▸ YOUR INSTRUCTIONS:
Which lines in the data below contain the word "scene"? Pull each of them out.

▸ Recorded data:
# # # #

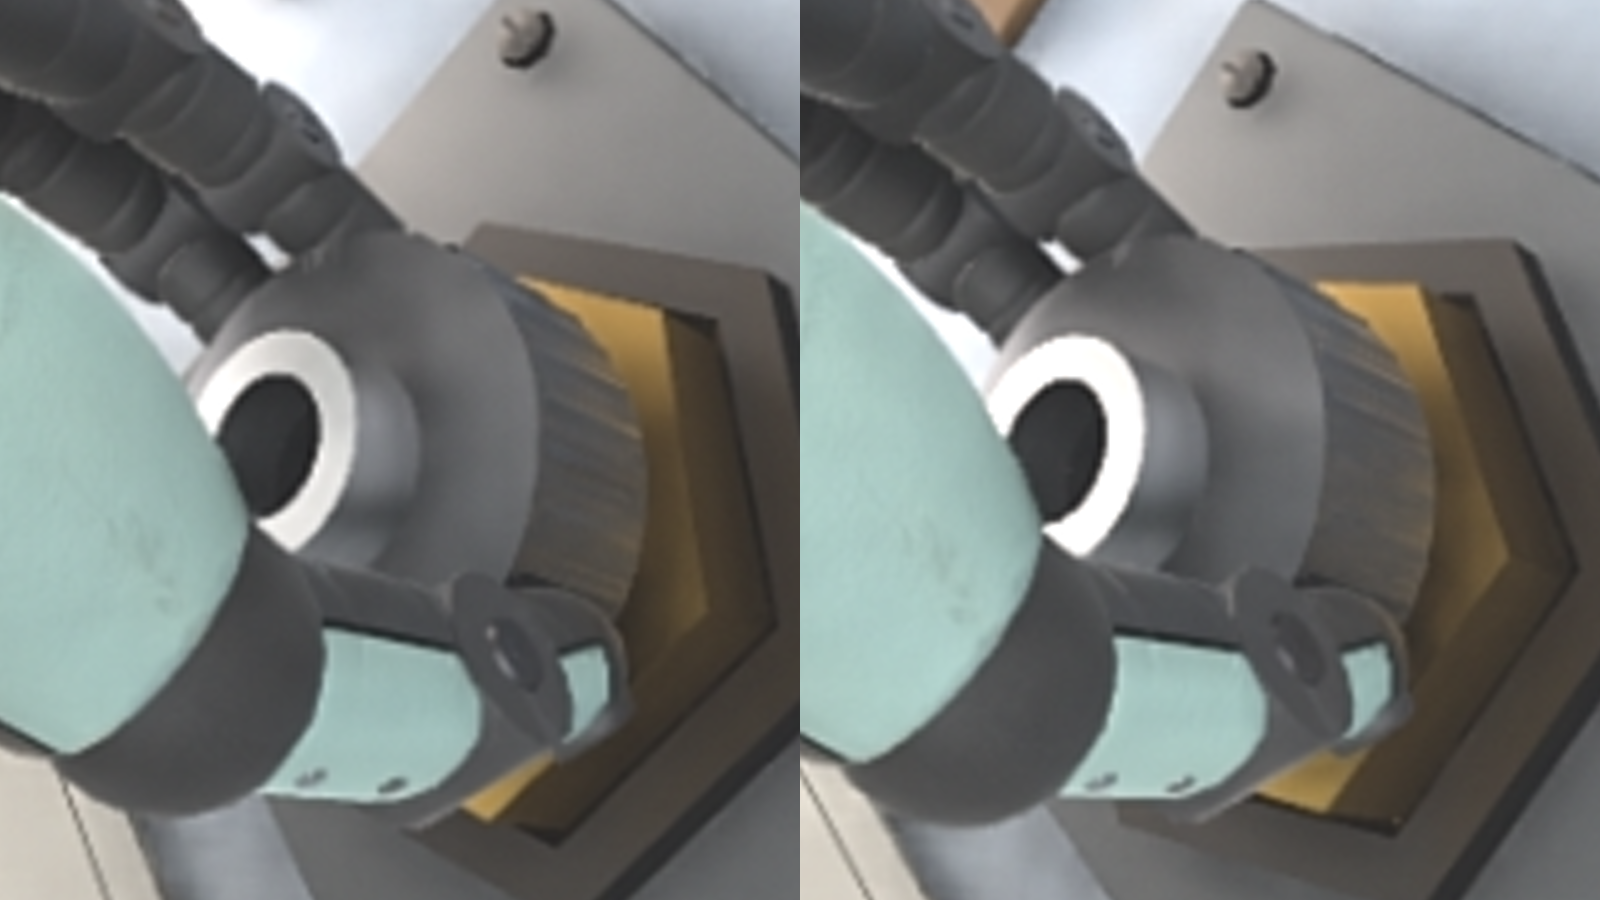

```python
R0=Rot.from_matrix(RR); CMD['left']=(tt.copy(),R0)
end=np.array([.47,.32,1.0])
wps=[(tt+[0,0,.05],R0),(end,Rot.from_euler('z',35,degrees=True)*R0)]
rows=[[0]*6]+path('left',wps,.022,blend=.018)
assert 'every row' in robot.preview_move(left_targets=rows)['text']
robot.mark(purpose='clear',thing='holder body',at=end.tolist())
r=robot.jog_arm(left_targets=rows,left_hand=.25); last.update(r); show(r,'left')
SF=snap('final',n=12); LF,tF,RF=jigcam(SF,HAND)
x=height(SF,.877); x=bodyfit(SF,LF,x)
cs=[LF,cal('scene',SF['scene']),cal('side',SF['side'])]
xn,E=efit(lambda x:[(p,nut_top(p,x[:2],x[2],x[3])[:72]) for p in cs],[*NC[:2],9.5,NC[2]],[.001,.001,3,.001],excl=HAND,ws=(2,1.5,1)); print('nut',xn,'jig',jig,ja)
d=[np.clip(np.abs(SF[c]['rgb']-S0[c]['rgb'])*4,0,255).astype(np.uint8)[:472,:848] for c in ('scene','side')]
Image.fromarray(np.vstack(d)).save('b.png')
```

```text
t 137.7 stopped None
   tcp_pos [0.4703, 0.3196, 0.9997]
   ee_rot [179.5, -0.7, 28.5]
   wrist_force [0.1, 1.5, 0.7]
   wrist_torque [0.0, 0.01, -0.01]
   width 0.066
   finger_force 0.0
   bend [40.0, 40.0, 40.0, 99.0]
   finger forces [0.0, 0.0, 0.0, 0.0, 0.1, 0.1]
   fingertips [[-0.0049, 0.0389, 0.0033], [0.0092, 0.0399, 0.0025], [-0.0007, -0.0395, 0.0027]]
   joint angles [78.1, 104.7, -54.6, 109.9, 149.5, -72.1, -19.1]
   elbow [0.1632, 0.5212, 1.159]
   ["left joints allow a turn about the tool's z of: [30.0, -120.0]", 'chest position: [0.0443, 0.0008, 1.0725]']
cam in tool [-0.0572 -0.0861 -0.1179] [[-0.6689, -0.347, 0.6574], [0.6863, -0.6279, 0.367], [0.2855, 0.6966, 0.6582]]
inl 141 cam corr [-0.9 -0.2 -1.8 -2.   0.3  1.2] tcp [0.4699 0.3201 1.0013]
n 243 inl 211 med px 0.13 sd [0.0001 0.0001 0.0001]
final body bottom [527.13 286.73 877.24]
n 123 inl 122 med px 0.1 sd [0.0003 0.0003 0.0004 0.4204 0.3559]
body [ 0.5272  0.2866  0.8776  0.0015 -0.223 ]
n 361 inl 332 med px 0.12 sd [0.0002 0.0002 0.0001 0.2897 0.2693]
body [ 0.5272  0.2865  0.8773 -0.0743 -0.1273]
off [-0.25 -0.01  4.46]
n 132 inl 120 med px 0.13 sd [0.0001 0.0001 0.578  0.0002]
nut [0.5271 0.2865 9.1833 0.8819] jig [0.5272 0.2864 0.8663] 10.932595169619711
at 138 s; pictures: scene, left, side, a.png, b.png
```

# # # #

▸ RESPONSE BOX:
cs=[LF,cal('scene',SF['scene']),cal('side',SF['side'])]
d=[np.clip(np.abs(SF[c]['rgb']-S0[c]['rgb'])*4,0,255).astype(np.uint8)[:472,:848] for c in ('scene','side')]
at 138 s; pictures: scene, left, side, a.png, b.png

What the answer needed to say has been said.